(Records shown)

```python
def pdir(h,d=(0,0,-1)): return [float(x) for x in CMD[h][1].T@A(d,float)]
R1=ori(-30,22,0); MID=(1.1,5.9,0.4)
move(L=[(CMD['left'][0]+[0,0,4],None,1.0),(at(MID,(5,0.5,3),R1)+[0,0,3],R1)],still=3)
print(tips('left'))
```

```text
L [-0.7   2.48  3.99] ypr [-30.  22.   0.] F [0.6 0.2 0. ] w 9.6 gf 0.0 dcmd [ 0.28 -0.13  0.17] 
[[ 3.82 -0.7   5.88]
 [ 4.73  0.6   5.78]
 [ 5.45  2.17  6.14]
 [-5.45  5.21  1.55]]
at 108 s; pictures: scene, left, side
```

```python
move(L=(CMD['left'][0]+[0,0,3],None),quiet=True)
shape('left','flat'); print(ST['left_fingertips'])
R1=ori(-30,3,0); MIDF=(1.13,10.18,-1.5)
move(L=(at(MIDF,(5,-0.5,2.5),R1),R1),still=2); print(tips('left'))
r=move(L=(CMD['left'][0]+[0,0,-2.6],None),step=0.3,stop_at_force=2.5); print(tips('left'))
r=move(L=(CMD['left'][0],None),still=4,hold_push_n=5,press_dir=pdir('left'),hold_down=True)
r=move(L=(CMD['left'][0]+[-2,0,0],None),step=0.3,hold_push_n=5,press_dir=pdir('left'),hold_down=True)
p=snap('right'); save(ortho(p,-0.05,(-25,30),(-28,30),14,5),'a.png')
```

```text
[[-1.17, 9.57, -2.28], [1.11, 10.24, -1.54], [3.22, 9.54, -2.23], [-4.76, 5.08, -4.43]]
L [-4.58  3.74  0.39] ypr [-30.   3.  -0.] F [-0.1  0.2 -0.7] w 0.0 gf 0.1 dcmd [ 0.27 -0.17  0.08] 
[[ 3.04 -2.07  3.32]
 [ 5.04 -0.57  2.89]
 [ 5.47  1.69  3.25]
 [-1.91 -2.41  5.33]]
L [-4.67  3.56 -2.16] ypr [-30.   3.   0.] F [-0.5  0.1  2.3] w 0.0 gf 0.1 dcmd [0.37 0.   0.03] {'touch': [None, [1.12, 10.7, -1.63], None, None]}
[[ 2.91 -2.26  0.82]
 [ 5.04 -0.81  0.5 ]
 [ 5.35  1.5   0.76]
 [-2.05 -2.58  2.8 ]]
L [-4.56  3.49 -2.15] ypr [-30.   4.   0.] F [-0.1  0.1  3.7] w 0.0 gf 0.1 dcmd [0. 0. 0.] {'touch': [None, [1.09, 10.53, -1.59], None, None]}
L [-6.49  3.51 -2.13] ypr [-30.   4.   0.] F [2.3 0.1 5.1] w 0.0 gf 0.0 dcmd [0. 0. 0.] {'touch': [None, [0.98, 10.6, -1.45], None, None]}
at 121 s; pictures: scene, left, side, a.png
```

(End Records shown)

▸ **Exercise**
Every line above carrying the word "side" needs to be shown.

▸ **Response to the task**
at 108 s; pictures: scene, left, side
at 121 s; pictures: scene, left, side, a.png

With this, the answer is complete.